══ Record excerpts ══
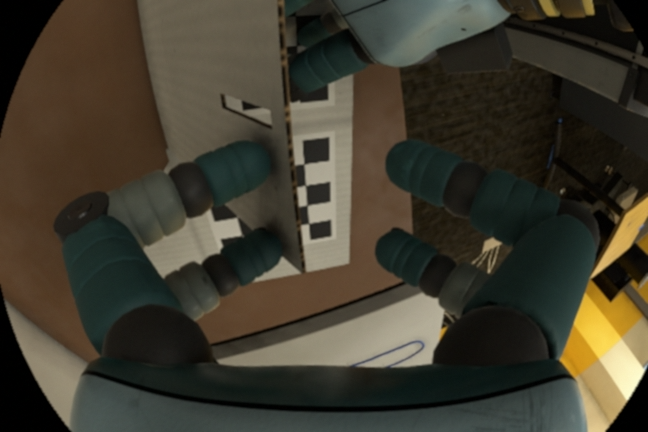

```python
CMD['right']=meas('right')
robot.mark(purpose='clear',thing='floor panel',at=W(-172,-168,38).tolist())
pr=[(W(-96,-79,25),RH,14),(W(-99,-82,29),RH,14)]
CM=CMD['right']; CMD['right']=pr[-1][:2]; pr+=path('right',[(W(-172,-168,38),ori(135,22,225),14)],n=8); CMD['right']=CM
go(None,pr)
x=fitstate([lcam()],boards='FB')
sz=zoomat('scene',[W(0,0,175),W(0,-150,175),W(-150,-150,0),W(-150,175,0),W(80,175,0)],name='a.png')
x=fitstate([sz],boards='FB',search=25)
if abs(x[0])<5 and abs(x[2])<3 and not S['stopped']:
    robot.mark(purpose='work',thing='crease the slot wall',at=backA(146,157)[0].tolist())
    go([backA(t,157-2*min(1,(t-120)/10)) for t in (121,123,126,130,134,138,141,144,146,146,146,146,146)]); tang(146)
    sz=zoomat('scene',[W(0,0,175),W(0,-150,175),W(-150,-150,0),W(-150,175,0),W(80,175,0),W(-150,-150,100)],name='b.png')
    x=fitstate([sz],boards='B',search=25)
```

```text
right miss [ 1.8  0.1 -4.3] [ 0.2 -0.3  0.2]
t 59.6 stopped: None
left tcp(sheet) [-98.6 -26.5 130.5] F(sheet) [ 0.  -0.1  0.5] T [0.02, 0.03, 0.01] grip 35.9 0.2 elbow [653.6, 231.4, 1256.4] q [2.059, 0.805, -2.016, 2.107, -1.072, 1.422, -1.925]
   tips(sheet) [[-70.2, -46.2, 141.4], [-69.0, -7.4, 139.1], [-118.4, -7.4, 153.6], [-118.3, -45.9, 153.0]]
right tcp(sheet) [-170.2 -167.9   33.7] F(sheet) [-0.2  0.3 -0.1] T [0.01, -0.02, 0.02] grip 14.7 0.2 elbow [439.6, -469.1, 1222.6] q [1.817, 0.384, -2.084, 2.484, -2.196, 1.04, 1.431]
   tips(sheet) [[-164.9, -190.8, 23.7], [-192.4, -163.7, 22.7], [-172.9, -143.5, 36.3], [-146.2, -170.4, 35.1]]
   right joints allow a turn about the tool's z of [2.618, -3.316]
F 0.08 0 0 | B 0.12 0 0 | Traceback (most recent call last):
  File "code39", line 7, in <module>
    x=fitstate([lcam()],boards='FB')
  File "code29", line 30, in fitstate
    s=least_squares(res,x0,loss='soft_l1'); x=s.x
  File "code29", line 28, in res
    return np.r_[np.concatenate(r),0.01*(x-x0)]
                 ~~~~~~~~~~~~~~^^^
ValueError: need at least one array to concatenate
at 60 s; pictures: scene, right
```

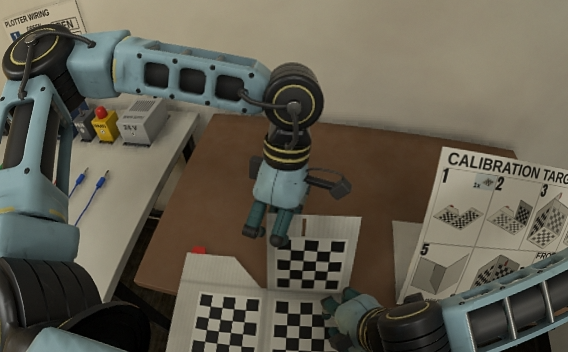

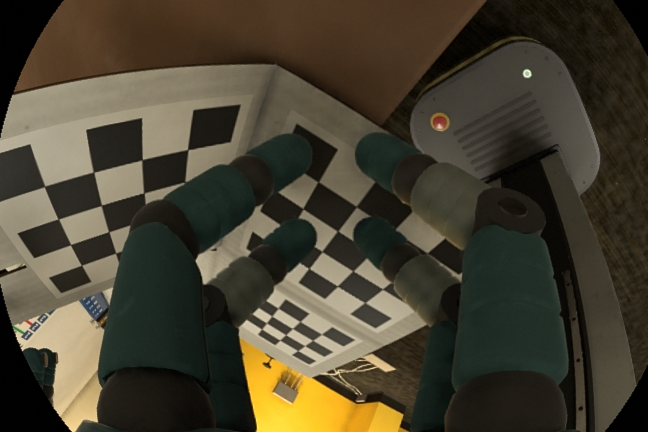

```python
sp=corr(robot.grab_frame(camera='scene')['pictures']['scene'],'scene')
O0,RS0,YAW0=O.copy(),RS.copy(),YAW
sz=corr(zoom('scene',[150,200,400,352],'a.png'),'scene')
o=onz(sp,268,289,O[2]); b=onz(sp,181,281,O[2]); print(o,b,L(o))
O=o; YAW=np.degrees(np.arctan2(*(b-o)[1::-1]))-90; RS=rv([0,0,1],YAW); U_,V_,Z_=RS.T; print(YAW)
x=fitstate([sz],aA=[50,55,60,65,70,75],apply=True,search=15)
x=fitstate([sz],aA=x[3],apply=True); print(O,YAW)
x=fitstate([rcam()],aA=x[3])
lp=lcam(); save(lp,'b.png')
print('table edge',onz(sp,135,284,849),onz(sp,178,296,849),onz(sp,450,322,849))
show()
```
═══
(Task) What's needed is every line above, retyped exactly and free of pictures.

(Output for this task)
```python
CMD['right']=meas('right')
robot.mark(purpose='clear',thing='floor panel',at=W(-172,-168,38).tolist())
pr=[(W(-96,-79,25),RH,14),(W(-99,-82,29),RH,14)]
CM=CMD['right']; CMD['right']=pr[-1][:2]; pr+=path('right',[(W(-172,-168,38),ori(135,22,225),14)],n=8); CMD['right']=CM
go(None,pr)
x=fitstate([lcam()],boards='FB')
sz=zoomat('scene',[W(0,0,175),W(0,-150,175),W(-150,-150,0),W(-150,175,0),W(80,175,0)],name='a.png')
x=fitstate([sz],boards='FB',search=25)
if abs(x[0])<5 and abs(x[2])<3 and not S['stopped']:
    robot.mark(purpose='work',thing='crease the slot wall',at=backA(146,157)[0].tolist())
    go([backA(t,157-2*min(1,(t-120)/10)) for t in (121,123,126,130,134,138,141,144,146,146,146,146,146)]); tang(146)
    sz=zoomat('scene',[W(0,0,175),W(0,-150,175),W(-150,-150,0),W(-150,175,0),W(80,175,0),W(-150,-150,100)],name='b.png')
    x=fitstate([sz],boards='B',search=25)
```

```text
right miss [ 1.8  0.1 -4.3] [ 0.2 -0.3  0.2]
t 59.6 stopped: None
left tcp(sheet) [-98.6 -26.5 130.5] F(sheet) [ 0.  -0.1  0.5] T [0.02, 0.03, 0.01] grip 35.9 0.2 elbow [653.6, 231.4, 1256.4] q [2.059, 0.805, -2.016, 2.107, -1.072, 1.422, -1.925]
   tips(sheet) [[-70.2, -46.2, 141.4], [-69.0, -7.4, 139.1], [-118.4, -7.4, 153.6], [-118.3, -45.9, 153.0]]
right tcp(sheet) [-170.2 -167.9   33.7] F(sheet) [-0.2  0.3 -0.1] T [0.01, -0.02, 0.02] grip 14.7 0.2 elbow [439.6, -469.1, 1222.6] q [1.817, 0.384, -2.084, 2.484, -2.196, 1.04, 1.431]
   tips(sheet) [[-164.9, -190.8, 23.7], [-192.4, -163.7, 22.7], [-172.9, -143.5, 36.3], [-146.2, -170.4, 35.1]]
   right joints allow a turn about the tool's z of [2.618, -3.316]
F 0.08 0 0 | B 0.12 0 0 | Traceback (most recent call last):
  File "code39", line 7, in <module>
    x=fitstate([lcam()],boards='FB')
  File "code29", line 30, in fitstate
    s=least_squares(res,x0,loss='soft_l1'); x=s.x
  File "code29", line 28, in res
    return np.r_[np.concatenate(r),0.01*(x-x0)]
                 ~~~~~~~~~~~~~~^^^
ValueError: need at least one array to concatenate
at 60 s; pictures: scene, right
```



```python
sp=corr(robot.grab_frame(camera='scene')['pictures']['scene'],'scene')
O0,RS0,YAW0=O.copy(),RS.copy(),YAW
sz=corr(zoom('scene',[150,200,400,352],'a.png'),'scene')
o=onz(sp,268,289,O[2]); b=onz(sp,181,281,O[2]); print(o,b,L(o))
O=o; YAW=np.degrees(np.arctan2(*(b-o)[1::-1]))-90; RS=rv([0,0,1],YAW); U_,V_,Z_=RS.T; print(YAW)
x=fitstate([sz],aA=[50,55,60,65,70,75],apply=True,search=15)
x=fitstate([sz],aA=x[3],apply=True); print(O,YAW)
x=fitstate([rcam()],aA=x[3])
lp=lcam(); save(lp,'b.png')
print('table edge',onz(sp,135,284,849),onz(sp,178,296,849),onz(sp,450,322,849))
show()
```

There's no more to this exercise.